O álbum que apresentou a Meifumado ao mundo é estranhamente melodioso e perturbante. Faixas instrumentais sabiamente fabricadas com a utilização de uma guitarra, um baixo, uma bateria e teclas, que nos transportam numa longa viagem plena de espontaneidade e livre de condicionalismos estéticos. São 45 minutos de música, influenciada claramente pelo jazz, mas que parece querer ir mais além. São faixas inacabadas que servem de apresentação a um projecto. É a calma que existe antes de qualquer erupção.

mei002 – ppelectro – running themes – Dezembro 2004

Se o nº1 da Meifumado é orgânico, jazzístico e apaziguador (num certo sentido), o primeiro projecto de Paulo Pimenta editado é tecnológico, mecânico e perturbador. “Tirem esse disco antes que alguém se atire da janela”. Esta é a frase que podemos encontrar no press release que acompanha o disco e que explica o lado mais psicótico/caótico dos temas, que se forem ouvidos na cama com uns auscultadores, podem-se tornar doentios e febris. Por outro lado, o disco tem um aspecto festivo (mesmo com suores frios), que puxa para a dança, nem que para isso seja preciso consumir alguns cogumelos mágicos.

mei003 – kalaf+type – a fuga – Novembro 2004

A inconfundível voz de Kalaf junta-se aos ambientes nocturnos e ambíguos de Type, num disco em que a palavra se transforma num verdadeiro instrumento e abre caminhos num universo sem limites que é a música. Sedutor, quente, directo, “a fuga” é um excelente disco urbano, que se ouve enquanto se bebe um copo de vinho tinto, depois de um dia de trabalho. Os temas surgem como um refúgio, que nos embalam, que nos aconchegam, que se moldam com o passar do tempo.

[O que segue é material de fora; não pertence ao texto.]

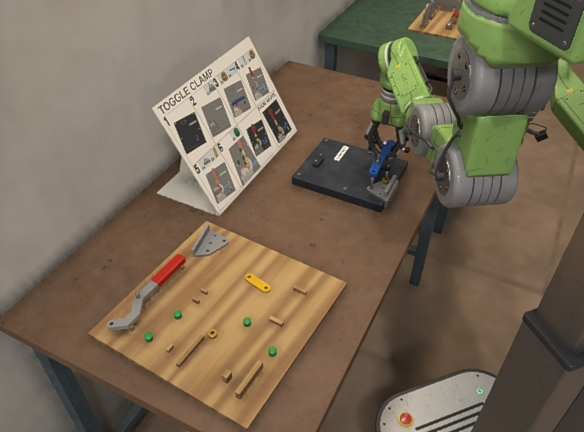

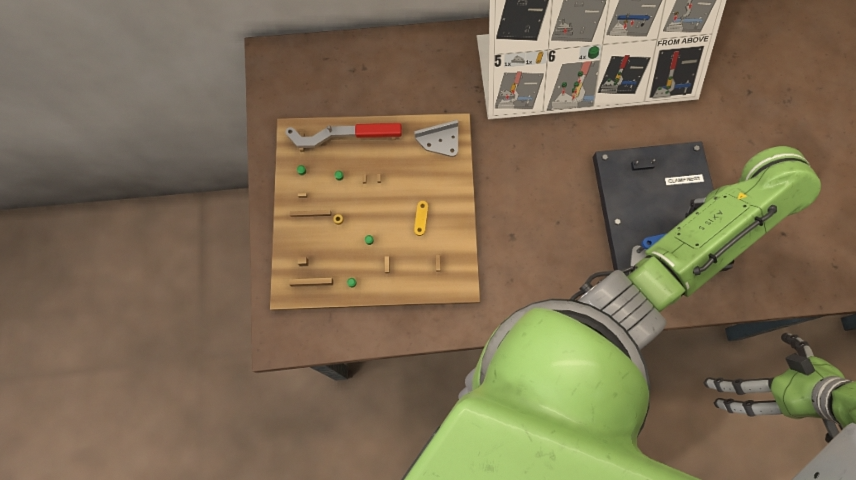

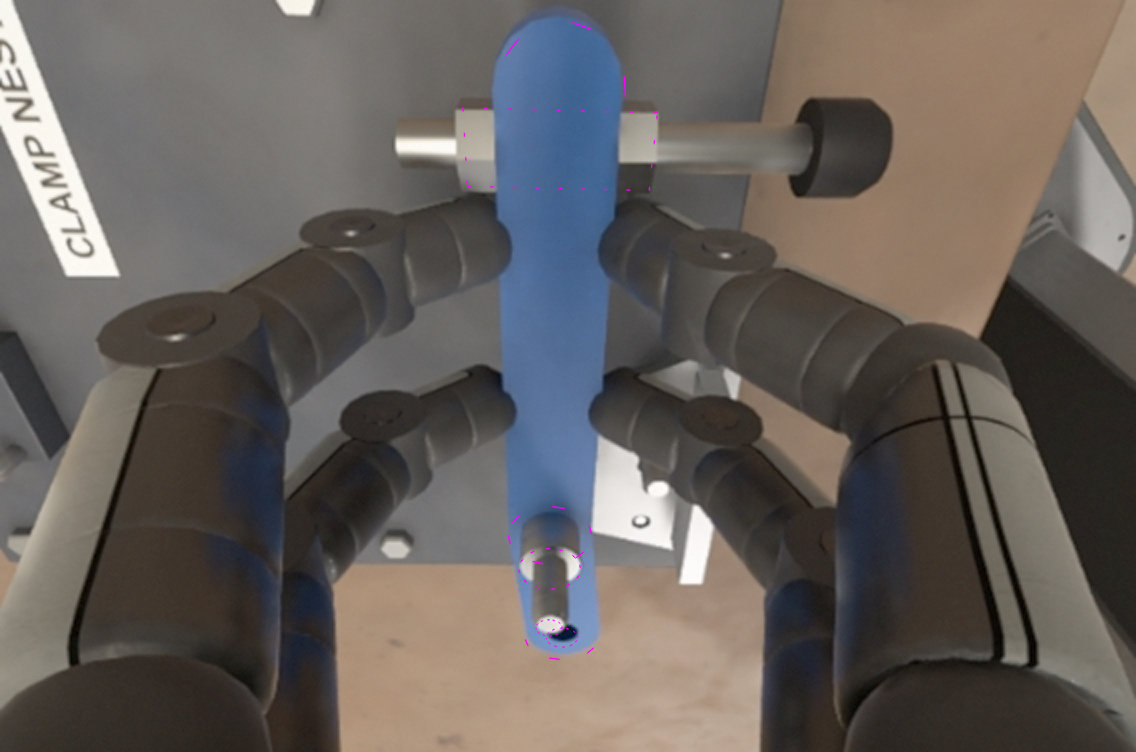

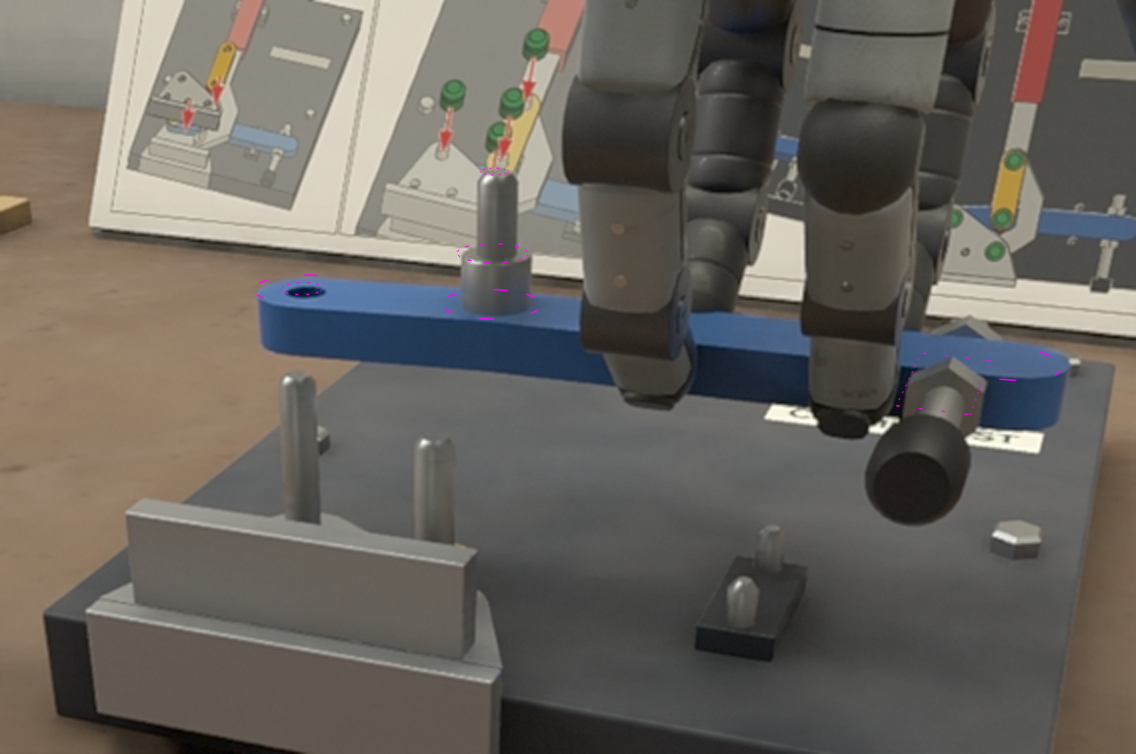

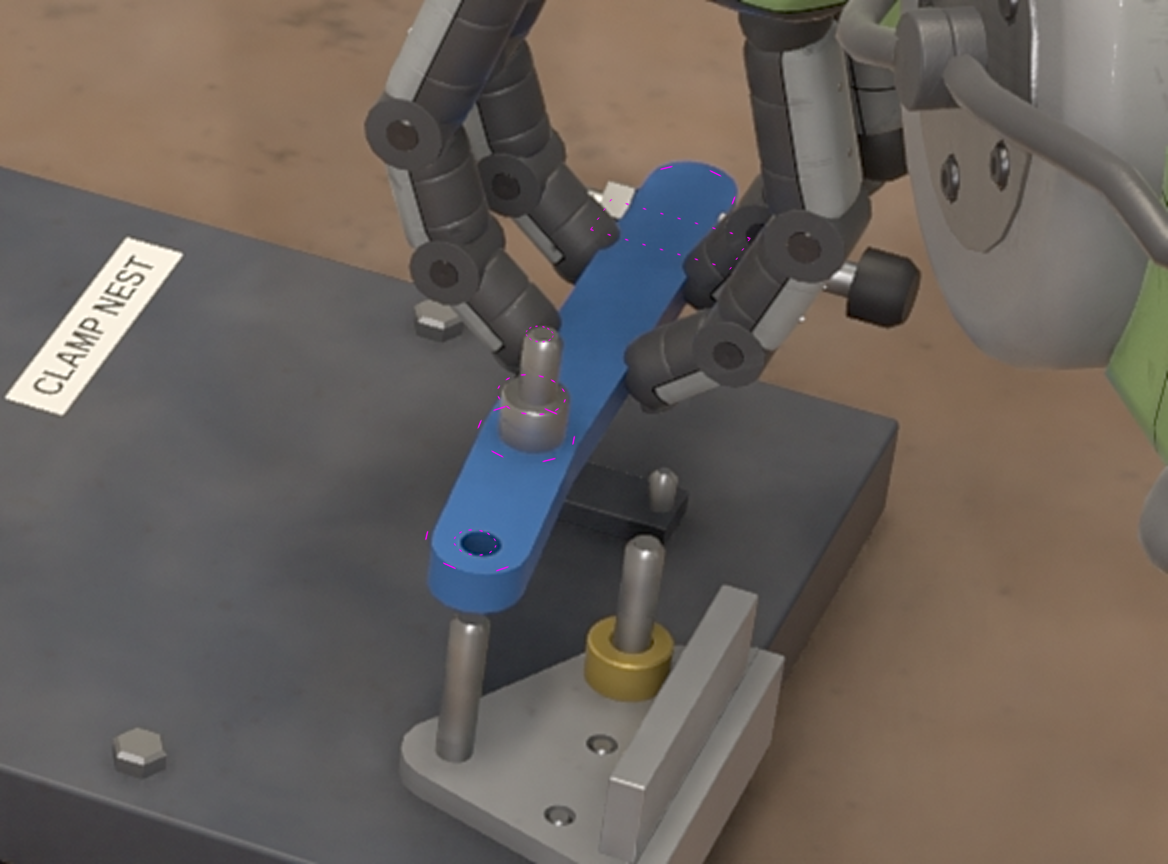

Estamos perante um disco político, contemporâneo e marcante, que aproveita um espaço que tinha sido pouco explorado na música em Portugal.

mei004 – preto – quietude – Março 2005

”Quietude representa um sentido mais alargado de silêncio, é a qualidade de estar atento ao que se passa à nossa volta, atento às relações (…) é uma condição para ser mais consciente”. É assim que João Roquette apresenta o seu trabalho de estreia como Preto, um disco onde a electrónica abraça o jazz e nos desperta os sentidos. Construídos durante os últimos 4 anos, os temas que compõem a “quietude”, reflectem a nova fase artística de Roquette, bastante diferente do projecto Precyz, onde trabalhou com a brasileira Cynthia Zamorano. Um disco para ouvir e sentir.

mei005 – pz – anticorpos – Julho 2005

Surpreendente. Este é o melhor adjectivo que podemos empregar depois de ouvir o mais recente lançamento da Meifumado. Electrónica muitas vezes minimal que contrastam com alguns arranjos mais elaborados, palavras directas, simples, rimas fáceis quase a roçar o pimba (no bom sentido), que reflectem o estado de espírito de Paulo Pimenta (o mesmo de ppelectro). Uma visão crítica da sociedade, da indústria discográfica, do mundo, de si próprio, repleta de sarcasmos e metáforas que inevitavelmente nos fazem sorrir. “Anticorpos” é um disco inteligente, original e sem dúvida único.